Żaden z polityków Prawa i Sprawiedliwości nie chce powiedzieć, po co premier spotka się z Tuskiem. "Jest wiele spraw bieżących. Chociażby zmiana zapisu konstytucji o ochronie życia" - mówi enigmatycznie wiceprezes PiS Adam Lipiński. Jego zdaniem rozmowa na pewno nie będzie dotyczyć przedterminowych wyborów parlamentarnych.

"Nie rozważamy takiego scenariusza" - ucina. "Na wybory trzeba być przygotowanym zawsze, ale my do nich nie dążymy. Poza tym PiS nie jest w stanie doprowadzić do nich w pojedynkę. Trzeba by się najpierw porozumieć z PO lub SLD" - twierdzi z kolei eurodeputowany Adam Bielan.

Reklama

To koniec Leppera?


Tematu rozmowy nie chce ujawnić także otoczenie Tuska. Nie mogę nic powiedzieć - odmawia komentarza poseł Platformy Rafał Grupiński. Równie tajemniczy jest sekretarz generalny PO Grzegorz Schetyna: Wszystkie tematy są możliwe - mówi.

Wieść o tym spotkaniu dotarła już do koalicjantów. Mamy sygnały, że Kaczyński chce rozmawiać z Tuskiem o przedterminowych wyborach i zapisaniu w konstytucji zakazu kandydowania do parlamentu osób skazanych prawomocnym wyrokiem. Nie wiem jednak, ile w tym prawdy - mówi jeden z prominentnych działaczy Samoobrony. Taki zapis może oznaczać koniec kariery Andrzeja Leppera.

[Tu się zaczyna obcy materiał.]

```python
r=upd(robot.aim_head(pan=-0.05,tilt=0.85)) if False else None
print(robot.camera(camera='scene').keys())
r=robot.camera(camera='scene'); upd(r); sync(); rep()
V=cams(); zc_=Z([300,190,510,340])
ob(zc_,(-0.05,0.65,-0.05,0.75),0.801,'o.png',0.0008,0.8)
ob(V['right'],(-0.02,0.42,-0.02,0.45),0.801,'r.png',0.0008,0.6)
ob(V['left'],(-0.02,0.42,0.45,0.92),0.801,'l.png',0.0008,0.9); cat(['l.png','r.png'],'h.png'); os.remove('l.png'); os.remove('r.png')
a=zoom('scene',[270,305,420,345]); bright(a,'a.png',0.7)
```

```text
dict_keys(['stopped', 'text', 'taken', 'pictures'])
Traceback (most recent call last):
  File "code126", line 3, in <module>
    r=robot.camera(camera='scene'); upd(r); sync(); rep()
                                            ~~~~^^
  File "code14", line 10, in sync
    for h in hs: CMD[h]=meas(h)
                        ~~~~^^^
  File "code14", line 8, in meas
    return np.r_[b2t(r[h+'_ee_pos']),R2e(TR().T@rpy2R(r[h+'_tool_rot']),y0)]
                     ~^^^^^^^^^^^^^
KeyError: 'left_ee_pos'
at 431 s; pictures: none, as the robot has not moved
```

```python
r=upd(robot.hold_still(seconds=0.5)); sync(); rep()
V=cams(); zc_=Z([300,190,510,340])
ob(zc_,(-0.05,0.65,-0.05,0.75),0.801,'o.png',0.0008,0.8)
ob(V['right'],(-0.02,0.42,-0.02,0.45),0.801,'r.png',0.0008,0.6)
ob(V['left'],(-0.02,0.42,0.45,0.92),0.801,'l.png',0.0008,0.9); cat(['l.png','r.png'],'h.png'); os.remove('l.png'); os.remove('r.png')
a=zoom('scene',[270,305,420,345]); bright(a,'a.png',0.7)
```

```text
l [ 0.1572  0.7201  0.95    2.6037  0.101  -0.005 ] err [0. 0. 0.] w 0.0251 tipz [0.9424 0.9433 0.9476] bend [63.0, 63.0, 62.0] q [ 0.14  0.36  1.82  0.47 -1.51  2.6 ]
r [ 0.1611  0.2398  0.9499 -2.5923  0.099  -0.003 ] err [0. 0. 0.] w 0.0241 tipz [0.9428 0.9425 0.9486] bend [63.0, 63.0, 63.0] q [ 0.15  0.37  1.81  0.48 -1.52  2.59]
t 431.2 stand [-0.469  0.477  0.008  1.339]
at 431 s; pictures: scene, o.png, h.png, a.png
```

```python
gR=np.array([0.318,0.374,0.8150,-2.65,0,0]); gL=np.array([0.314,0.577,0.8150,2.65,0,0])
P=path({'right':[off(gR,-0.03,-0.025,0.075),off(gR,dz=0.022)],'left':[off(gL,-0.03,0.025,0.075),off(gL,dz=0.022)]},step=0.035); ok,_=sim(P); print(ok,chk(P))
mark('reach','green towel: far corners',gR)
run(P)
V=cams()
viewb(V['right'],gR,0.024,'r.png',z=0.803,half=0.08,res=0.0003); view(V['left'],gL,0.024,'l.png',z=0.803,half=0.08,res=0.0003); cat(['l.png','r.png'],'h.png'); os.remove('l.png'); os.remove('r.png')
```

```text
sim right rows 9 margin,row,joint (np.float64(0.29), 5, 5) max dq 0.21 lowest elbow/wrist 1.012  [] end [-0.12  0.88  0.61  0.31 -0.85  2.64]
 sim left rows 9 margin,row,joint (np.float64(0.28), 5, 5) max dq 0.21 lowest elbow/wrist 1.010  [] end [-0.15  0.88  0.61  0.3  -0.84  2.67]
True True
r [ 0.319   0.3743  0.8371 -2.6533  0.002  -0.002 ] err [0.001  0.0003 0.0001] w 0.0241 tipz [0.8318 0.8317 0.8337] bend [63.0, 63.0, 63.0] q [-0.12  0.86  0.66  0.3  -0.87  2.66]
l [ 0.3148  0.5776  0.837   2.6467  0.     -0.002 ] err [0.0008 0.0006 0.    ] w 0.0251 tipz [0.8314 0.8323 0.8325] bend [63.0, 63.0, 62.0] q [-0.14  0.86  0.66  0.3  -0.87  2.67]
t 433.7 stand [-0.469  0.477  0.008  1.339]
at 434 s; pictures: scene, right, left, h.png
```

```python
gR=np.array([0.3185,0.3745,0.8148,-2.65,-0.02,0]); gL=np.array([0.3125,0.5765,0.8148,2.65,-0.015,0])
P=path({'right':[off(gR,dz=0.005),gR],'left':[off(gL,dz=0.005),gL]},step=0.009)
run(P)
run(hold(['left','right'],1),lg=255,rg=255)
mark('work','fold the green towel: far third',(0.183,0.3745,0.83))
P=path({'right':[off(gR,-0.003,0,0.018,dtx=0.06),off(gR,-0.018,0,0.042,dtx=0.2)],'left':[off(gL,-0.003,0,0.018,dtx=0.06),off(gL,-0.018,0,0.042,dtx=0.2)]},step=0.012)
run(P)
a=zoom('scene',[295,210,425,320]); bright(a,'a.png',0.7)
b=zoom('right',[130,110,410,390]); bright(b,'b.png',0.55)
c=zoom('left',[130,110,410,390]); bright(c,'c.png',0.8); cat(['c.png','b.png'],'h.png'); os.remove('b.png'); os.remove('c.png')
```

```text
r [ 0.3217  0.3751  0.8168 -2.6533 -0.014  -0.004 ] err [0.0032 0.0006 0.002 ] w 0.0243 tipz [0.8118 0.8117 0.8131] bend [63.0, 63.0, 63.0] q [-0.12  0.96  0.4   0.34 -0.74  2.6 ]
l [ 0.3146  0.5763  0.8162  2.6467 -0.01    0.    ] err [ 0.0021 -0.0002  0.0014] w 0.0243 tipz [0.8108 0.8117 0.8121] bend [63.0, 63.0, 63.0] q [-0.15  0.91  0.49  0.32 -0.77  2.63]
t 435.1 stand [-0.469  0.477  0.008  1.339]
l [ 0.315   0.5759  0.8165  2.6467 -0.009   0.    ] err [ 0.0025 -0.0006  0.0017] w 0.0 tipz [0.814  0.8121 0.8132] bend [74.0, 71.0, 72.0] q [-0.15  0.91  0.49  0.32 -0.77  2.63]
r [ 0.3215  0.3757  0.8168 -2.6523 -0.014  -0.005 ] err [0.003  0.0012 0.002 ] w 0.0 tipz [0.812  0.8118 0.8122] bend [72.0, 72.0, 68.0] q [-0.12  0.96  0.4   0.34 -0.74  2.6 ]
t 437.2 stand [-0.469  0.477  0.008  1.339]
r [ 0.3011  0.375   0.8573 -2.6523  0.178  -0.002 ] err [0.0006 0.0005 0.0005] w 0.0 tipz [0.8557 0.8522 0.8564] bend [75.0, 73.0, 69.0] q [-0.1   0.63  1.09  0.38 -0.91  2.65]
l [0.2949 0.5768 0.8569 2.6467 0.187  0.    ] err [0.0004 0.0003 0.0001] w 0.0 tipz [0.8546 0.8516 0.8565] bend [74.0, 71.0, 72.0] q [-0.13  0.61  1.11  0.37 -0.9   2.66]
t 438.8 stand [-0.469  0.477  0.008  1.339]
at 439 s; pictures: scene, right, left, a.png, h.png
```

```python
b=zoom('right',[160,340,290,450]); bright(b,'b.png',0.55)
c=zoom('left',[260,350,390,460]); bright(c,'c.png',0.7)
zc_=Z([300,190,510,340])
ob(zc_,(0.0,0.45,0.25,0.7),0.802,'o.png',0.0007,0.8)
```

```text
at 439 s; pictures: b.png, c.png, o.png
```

Spotkanie Kaczyńskiego z Tuskiem nie robi za to wrażenia na politykach LPR. Nie sądzę, by rozmowa miała dotyczyć rozwiązania Sejmu. Premier wie, że ten rząd jest dobry, a po wyborach może być różnie - mówi bliski współpracownik Romana Giertycha, Radosław Parda.

Według naszych ustaleń Kaczyński traktuje spotkanie z Tuskiem jako straszak na koalicjantów. Jeśli Lepper robi konferencję z Łyżwińskim, a Giertych z otwartą przyłbicą atakuje nas przy okazji sporu o ochronę życia, to znaczy, że obu panom brakuje dyscypliny - mówi jeden z posłów PiS. Inny dodaje złośliwie: Za wcześnie uwierzyliśmy, że możemy zjeść te przystawki. Tymczasem okazuje się, że tatar z konia jeszcze wierzga, a schabowy ze świni kwiczy - dodaje.






Po Tusku kolej na Rokitę


Rozpuszczanie plotek o przyspieszonych wyborach może mieć jeszcze jeden cel: scementowanie Klubu Parlamentarnego PiS podzielonego przez sprawę ochrony życia. Premier chce, by perspektywa wyborów scementowała obie strony sporu - uważa jeden z polityków PiS.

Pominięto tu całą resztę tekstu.